Brampton Guardian
- Type: Weekly newspaper
- Owner: Metroland Media Group (Torstar)
- Publisher: Dana Robbins
- Founded: September 13, 1964; 61 years ago
- Political alignment: Conservative (as of 2011)
- Language: English
- Headquarters: 3145 Wolfedale Rd. Mississauga, Ontario
- Circulation: 345,000
- Sister newspapers: South Asian Focus
- ISSN: 0841-6958
- OCLC number: 19105776
- Website: www.bramptonguardian.com

= Brampton Guardian =

Canadian local newspaper in Ontario

The Brampton Guardian is a news website in Brampton, Ontario, Canada. Formerly it was a locally distributed, free, weekly community newspaper.

==History==
In the late 1950s, the Bramalea development began, under the oversight of Bayton Holdings Ltd., then Bramalea Consolidated Developments Limited. An attempt at a self-contained community, the "satellite city" included industrial parks, shopping centres, and other conveniences. Bramalea Limited created a newspaper for the community, The Bramalea Guardian. The Guardian was first published August 13, 1964, as a weekly in tabloid format publication.

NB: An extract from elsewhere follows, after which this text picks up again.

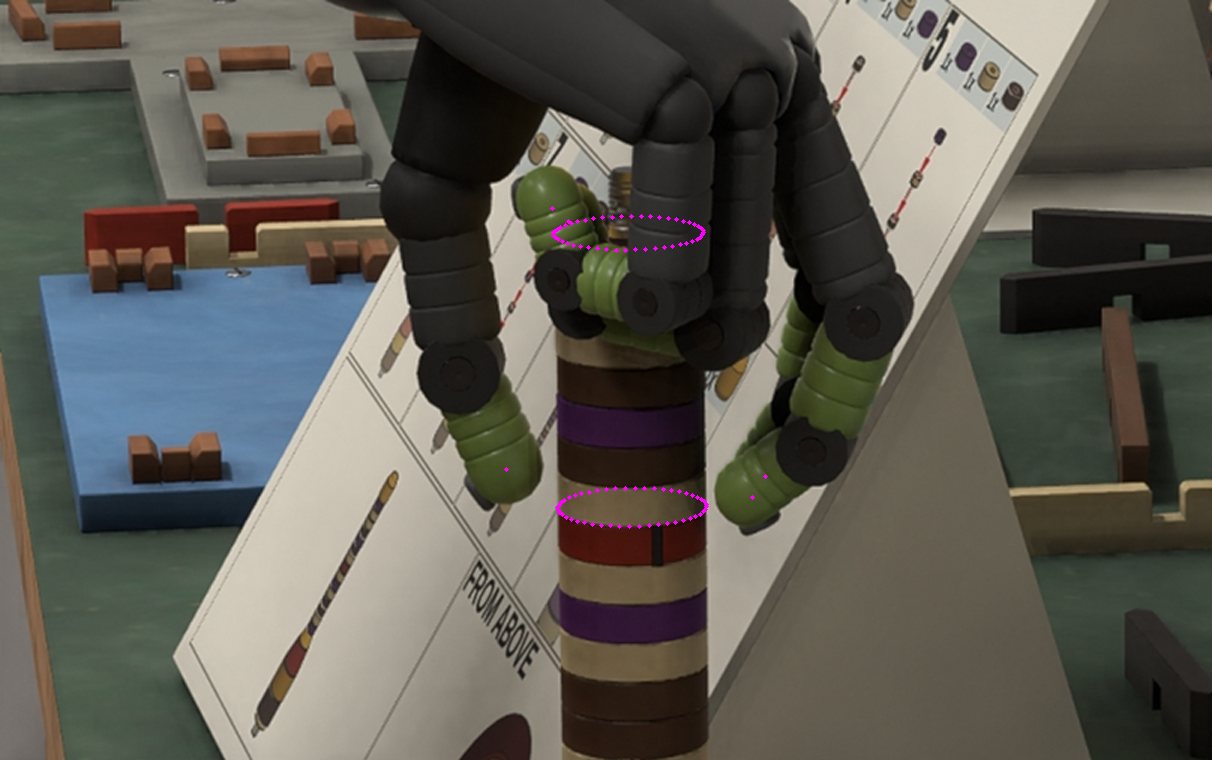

It was created as a corporately run publication, and was sold in 1966 to The Toronto Telegram. The paper soon began running two front pages, one with a Bramalea-oriented lead story, the other with a Brampton-based story; the title of the publication became The Brampton/Bramalea Guardian. When the Telegram closed, Douglas Bassett sold the Guardian to the Inland Publishing chain, owned by The Toronto Star. In 1971, the newspaper transitioned to broadsheet format, and in 1973, it became The Brampton Guardian. In 1981, Inland transferred the paper to Metroland, where it has remained ever since. In 1988, weekly circulation was 120,000, and the publication had a staff of 150. From 1973 to 1988, The Brampton Guardian has won over 100 awards for community journalism.

The Region of Peel Archives, part of the Peel Art Gallery, Museum and Archives, holds the newspaper's photographic records from both The Bramalea Guardian, The Guardian, and The Brampton Guardian eras.

A short-lived rival, The Brampton Bulletin, lasted from 2005 until early November 2006.

==Segments==
===The Brampton Booster===
The final issue was published January 6, 2011; it was replaced the next week by Thursday edition of The Brampton Guardian.

===South Asian Focus===
The Region of Peel and the wider Greater Toronto Area continues to welcome a rapidly growing visible minority community. The minority is now becoming the majority in several pockets of the GTA, and South Asians spearhead this demographic shift.

South Asian Focus was established based on these trends in early 2007 as a weekly newspaper addressing issues of interest to all South Asian communities.